Боярыня ушла. Малах сел на лавку и как аршин проглотил.
— Что с тобой, батюшка? — встревожилась Маняша.
— Да как же... На поле веди! А что на поле-то?.. Да и ребята вот... корабли едут строгать. Ладьи, что ли?
— Нет, — сказал Егор, — Государь велел строить большой корабль. Двенадцатисаженный, высокий, чтоб морской волны не боялся.
— Господи! Вы уж не прогневайте государя... А я-то ведь ничем боярыне не услужу. Чего ради старец Иоиль ко мне послал Анну-то Ильиничну?
И вдруг забрезжило в голове. Поглядел на руки: нет в них старческой немочи. За зиму повянут, а как пахота, так сила и воротится, из земли придёт.
Покрестился Малах на Спаса в Силах и пошёл в баньку. На людях молиться, хоть они и дети твои, — суета. На погляд заветного не намолишь.
Безмолвие любил Малах. Взывал к Богу душой. И ведь разверзались небеса. Он чувствовал, как полог за пологом отлетает прочь от ветра тихих воздыханий. Сердце всплывало кувшинкой ко Господу, и Господь наполнял её своим мёдом, а мёд у Него, света, — любовь.

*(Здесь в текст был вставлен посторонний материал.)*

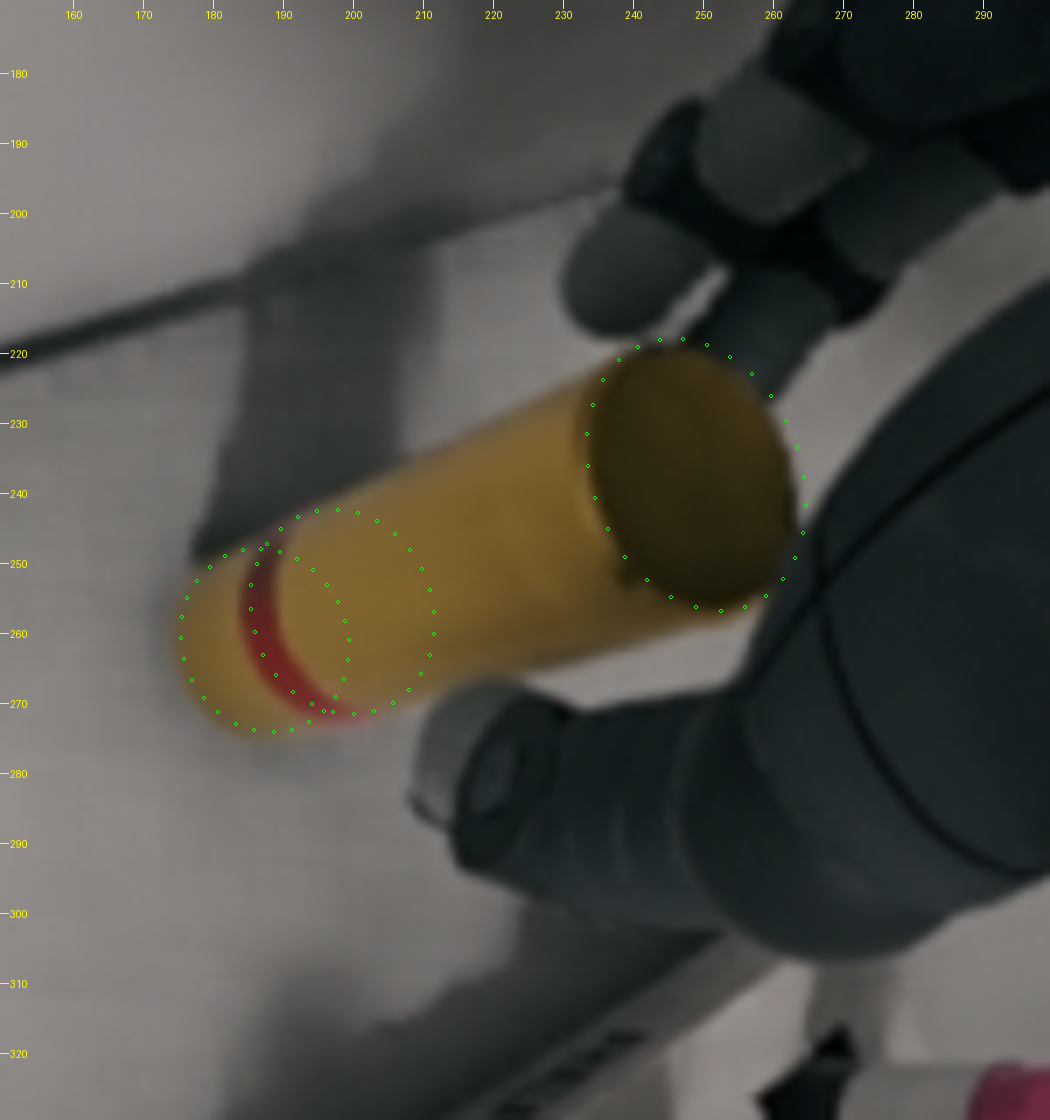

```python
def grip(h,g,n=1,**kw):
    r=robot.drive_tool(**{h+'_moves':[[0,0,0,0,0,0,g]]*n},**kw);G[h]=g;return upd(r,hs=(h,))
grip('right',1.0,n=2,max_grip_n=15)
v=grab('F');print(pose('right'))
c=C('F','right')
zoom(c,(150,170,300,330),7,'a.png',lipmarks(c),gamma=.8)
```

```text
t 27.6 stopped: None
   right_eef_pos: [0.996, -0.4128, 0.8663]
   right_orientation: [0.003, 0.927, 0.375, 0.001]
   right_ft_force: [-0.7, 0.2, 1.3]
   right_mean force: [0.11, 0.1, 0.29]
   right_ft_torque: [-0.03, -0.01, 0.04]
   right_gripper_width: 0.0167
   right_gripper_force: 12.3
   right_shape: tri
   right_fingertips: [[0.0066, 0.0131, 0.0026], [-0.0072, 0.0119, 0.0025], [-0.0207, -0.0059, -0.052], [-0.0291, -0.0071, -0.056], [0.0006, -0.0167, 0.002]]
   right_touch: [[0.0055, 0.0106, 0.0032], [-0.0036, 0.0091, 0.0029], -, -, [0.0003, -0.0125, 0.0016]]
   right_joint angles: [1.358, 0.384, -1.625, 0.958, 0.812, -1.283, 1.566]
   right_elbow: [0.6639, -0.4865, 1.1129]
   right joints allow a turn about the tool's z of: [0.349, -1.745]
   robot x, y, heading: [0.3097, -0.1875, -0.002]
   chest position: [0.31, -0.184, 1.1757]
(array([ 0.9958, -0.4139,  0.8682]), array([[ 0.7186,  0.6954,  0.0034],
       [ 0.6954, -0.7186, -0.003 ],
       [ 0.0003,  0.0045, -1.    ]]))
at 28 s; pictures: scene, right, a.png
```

После молений в баньке Малах всему вокруг не мог нарадоваться. Всякая таракашечка, травинка были ему, как в детские годы его, диво дивное.
Анна Ильинична пришла к Малаху одна.
Маняша с Настёной подглядывали за ними.
Пренесказанная была эта пара, шагающая за околицу: впереди белый дед в крестьянском зипуне, позади в сиром, сером одеянии великая боярыня, царицына сестра!
— Вот оно, поле моё! — сказал Малах и поклонился густой, медвяно-золотой пшенице.
Анна Ильинична постояла, поглядела и тоже поклонилась.
— Не знаю, что это вздумалось старцу послать тебя, боярыня, на моё поле... — Малах ласково провёл ладонью по усатым колосьям. — Помолимся, коли святой человек велит.
— На коленях? — спросила Анна Ильинична.